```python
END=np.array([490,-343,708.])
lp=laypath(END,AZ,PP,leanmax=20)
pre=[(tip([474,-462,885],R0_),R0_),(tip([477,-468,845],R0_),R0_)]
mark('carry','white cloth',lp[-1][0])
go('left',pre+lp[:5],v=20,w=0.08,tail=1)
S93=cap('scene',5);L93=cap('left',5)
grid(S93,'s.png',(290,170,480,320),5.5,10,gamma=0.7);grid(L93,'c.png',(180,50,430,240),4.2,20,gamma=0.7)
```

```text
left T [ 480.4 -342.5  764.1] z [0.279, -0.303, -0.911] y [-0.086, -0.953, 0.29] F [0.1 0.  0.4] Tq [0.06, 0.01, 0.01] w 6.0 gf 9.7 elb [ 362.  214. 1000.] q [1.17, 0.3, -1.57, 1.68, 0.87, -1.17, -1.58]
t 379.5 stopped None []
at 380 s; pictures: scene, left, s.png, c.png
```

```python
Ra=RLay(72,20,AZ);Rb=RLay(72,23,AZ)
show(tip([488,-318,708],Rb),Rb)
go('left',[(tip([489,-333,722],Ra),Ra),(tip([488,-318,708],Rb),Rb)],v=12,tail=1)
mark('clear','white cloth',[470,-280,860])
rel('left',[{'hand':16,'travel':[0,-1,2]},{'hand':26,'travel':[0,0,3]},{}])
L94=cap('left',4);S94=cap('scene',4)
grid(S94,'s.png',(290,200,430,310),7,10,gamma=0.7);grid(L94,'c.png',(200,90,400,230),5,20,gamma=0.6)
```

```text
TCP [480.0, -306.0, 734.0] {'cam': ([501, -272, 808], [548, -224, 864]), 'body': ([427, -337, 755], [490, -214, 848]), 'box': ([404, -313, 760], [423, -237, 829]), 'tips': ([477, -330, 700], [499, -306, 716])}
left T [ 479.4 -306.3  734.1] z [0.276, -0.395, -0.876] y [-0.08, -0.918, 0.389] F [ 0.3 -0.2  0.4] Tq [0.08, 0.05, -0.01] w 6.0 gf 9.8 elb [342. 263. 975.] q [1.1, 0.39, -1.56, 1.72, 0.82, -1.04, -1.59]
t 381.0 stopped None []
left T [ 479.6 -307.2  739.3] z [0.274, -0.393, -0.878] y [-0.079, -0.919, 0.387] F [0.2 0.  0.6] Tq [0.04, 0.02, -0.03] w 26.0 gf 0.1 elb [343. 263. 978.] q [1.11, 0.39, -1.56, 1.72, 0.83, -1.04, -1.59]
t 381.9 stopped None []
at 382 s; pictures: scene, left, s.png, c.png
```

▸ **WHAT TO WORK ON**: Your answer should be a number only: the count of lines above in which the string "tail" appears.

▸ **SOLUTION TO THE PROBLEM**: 2